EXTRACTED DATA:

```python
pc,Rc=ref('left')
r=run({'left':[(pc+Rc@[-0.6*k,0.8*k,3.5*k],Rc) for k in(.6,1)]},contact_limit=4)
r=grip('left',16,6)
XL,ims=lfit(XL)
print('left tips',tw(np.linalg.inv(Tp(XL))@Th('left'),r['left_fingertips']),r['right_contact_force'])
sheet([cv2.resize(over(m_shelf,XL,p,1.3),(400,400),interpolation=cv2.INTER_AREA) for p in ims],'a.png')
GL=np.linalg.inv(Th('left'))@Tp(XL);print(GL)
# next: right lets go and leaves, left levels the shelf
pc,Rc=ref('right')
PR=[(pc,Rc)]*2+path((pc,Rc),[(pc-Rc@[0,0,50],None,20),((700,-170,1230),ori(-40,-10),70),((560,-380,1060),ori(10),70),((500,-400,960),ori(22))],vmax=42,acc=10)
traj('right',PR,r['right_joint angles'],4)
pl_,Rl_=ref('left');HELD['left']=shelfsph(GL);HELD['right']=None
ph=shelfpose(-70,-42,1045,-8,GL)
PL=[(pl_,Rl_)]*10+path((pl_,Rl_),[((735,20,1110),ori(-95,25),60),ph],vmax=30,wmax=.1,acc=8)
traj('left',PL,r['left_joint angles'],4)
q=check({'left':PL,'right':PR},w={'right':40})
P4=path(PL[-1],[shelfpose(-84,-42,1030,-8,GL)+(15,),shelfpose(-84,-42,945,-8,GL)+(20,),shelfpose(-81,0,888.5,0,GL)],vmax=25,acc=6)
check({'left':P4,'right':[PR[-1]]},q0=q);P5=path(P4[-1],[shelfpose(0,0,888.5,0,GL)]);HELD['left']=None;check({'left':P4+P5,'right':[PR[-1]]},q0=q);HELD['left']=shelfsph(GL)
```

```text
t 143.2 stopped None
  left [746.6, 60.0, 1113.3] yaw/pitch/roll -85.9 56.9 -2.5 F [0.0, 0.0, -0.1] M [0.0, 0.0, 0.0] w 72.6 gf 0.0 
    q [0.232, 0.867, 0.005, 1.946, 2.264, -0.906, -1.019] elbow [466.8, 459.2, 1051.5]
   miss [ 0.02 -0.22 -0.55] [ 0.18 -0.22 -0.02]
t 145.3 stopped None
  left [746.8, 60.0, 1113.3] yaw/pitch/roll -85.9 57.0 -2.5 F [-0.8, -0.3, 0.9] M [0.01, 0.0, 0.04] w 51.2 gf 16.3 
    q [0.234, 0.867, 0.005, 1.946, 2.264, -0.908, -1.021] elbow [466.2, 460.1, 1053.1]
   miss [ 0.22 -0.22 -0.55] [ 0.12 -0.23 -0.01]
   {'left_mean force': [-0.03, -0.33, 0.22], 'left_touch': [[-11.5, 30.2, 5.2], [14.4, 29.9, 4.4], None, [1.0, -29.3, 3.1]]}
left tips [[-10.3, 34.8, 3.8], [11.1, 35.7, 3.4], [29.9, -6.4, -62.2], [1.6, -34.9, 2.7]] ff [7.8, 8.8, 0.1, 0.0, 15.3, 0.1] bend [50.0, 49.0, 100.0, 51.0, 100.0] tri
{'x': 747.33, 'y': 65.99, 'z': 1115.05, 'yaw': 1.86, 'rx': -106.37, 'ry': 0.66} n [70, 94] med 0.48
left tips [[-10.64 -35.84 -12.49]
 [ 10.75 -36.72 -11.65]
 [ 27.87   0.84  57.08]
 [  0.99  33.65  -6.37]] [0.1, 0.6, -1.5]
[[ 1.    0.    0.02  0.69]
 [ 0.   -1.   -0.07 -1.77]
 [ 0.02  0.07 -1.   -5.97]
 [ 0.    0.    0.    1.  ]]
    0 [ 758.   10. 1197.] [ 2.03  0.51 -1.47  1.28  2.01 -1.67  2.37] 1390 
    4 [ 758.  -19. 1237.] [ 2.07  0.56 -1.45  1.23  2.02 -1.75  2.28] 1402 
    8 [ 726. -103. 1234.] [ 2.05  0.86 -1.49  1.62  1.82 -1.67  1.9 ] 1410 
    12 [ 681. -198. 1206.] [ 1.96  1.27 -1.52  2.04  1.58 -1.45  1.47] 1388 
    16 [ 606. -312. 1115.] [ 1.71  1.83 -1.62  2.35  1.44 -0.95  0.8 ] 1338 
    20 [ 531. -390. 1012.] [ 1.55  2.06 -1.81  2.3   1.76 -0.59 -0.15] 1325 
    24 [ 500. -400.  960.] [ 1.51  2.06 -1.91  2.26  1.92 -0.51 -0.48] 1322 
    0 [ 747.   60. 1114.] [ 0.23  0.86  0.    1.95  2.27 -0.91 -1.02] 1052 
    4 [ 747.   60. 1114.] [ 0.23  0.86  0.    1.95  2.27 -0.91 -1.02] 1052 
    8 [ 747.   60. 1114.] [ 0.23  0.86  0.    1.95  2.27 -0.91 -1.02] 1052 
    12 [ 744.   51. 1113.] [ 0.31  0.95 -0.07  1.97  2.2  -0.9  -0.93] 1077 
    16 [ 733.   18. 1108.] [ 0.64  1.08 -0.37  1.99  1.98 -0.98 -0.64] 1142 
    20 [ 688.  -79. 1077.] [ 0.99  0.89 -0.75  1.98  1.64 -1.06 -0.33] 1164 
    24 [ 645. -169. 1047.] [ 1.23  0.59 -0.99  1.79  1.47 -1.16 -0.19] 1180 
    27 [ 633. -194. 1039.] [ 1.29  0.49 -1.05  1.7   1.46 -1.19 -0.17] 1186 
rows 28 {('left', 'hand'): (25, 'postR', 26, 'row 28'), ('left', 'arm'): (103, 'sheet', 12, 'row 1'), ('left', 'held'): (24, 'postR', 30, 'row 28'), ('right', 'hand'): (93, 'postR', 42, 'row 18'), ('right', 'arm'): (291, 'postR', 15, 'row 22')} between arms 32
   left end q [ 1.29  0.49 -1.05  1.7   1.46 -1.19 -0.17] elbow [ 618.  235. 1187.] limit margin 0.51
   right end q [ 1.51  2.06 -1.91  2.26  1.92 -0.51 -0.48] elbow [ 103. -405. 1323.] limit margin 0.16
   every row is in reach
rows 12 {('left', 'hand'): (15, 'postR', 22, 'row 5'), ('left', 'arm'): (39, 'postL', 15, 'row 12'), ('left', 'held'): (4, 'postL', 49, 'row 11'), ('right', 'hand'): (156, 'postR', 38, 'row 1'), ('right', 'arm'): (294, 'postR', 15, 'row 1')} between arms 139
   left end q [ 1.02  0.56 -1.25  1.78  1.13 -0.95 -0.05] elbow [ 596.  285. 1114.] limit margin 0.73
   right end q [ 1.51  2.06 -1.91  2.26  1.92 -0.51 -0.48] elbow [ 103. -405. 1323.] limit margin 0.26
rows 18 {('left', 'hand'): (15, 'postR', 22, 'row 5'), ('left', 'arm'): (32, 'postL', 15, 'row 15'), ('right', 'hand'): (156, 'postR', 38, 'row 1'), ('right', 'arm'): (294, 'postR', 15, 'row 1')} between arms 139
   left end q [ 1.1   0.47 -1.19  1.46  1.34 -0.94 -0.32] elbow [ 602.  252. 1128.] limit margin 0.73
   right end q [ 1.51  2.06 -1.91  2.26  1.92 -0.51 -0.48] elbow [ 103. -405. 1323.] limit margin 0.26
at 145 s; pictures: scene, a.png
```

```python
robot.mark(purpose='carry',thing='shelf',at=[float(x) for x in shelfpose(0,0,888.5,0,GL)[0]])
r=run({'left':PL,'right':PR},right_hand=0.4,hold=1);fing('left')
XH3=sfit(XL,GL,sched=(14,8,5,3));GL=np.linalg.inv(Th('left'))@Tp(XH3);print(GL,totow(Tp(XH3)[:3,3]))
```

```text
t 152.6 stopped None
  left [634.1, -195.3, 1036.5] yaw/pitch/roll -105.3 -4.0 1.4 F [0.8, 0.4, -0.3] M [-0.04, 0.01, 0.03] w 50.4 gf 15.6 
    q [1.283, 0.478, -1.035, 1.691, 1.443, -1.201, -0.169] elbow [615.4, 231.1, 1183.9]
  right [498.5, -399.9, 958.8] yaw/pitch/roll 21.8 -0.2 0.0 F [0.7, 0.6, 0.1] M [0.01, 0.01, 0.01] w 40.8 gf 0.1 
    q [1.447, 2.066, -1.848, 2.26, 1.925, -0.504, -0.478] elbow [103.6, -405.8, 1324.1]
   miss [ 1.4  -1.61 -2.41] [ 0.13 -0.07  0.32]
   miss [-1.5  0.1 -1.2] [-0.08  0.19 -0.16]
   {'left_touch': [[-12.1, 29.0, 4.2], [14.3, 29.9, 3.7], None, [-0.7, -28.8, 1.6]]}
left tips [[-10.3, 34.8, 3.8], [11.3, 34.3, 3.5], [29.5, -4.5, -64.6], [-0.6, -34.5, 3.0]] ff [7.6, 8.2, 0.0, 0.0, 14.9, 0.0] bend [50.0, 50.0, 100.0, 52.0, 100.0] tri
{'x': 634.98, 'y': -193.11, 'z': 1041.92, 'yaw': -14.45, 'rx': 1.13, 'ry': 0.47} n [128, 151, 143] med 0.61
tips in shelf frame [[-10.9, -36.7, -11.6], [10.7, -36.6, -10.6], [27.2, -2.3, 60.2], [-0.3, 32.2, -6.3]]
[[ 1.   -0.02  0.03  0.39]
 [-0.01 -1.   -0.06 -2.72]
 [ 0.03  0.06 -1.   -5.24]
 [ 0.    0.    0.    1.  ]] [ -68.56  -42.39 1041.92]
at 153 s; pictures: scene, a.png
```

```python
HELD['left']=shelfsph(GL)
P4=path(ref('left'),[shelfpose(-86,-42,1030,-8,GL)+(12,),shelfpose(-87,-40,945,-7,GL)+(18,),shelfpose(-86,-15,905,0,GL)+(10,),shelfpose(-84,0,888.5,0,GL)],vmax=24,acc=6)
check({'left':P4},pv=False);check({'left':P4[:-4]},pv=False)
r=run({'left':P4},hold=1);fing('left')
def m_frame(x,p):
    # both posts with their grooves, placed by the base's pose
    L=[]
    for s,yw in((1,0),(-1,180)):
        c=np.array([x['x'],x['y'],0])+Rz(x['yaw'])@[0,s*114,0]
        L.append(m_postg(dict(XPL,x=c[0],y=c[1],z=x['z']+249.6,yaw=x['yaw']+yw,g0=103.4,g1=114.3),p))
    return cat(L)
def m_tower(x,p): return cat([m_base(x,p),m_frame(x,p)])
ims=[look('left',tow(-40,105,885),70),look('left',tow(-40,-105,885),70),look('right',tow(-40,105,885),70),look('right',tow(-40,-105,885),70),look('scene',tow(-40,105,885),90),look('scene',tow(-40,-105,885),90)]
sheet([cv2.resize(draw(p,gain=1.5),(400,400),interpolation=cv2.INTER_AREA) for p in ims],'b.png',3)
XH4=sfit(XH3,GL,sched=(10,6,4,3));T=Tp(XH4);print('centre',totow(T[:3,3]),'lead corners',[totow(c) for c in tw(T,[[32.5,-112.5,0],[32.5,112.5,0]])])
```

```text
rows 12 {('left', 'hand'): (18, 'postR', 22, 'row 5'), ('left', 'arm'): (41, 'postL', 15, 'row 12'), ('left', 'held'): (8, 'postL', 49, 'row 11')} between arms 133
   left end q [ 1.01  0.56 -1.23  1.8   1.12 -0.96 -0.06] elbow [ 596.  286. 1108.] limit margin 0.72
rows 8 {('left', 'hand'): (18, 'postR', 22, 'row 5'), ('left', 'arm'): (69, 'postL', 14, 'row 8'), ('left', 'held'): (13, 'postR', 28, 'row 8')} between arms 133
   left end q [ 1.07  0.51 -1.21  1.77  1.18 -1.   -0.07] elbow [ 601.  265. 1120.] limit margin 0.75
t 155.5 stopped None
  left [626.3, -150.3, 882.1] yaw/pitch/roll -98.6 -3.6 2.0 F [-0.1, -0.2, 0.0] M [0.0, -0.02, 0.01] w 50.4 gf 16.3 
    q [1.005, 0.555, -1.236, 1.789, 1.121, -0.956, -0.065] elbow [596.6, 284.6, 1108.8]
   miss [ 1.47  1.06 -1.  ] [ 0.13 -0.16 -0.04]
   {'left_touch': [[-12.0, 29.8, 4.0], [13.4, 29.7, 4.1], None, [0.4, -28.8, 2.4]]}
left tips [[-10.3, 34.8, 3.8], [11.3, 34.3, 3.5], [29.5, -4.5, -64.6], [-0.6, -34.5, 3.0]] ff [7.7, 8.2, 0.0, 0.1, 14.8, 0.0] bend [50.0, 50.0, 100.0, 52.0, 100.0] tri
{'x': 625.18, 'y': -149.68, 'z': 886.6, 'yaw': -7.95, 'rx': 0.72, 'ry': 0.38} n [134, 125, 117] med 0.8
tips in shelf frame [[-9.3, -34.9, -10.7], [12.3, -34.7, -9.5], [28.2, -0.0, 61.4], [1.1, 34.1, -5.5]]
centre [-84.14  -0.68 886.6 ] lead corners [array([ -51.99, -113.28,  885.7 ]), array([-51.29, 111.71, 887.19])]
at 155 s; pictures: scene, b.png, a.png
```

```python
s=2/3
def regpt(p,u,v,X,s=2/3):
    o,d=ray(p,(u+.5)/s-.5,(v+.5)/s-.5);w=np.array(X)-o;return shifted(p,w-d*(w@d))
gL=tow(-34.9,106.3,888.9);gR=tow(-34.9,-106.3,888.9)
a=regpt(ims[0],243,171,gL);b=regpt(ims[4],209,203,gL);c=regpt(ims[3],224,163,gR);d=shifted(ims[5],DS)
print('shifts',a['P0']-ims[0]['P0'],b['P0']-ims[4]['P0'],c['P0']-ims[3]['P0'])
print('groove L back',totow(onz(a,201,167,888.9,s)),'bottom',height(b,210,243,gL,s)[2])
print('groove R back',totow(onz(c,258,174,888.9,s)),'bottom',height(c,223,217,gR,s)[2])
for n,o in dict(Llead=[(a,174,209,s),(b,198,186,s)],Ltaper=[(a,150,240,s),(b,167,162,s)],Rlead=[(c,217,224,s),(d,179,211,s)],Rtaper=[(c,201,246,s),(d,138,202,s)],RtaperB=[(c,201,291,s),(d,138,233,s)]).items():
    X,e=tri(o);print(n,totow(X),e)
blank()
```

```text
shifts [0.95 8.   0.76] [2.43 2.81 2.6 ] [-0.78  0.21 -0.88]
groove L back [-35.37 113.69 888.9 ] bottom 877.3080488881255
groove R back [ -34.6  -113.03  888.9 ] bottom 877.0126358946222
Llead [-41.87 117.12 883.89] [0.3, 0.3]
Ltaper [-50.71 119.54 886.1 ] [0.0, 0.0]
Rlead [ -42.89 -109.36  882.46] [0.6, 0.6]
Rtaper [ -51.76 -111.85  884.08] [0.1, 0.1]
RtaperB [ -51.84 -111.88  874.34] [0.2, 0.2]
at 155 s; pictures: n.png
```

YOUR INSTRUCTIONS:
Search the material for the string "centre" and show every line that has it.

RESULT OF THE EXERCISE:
XH4=sfit(XH3,GL,sched=(10,6,4,3));T=Tp(XH4);print('centre',totow(T[:3,3]),'lead corners',[totow(c) for c in tw(T,[[32.5,-112.5,0],[32.5,112.5,0]])])
centre [-84.14  -0.68 886.6 ] lead corners [array([ -51.99, -113.28,  885.7 ]), array([-51.29, 111.71, 887.19])]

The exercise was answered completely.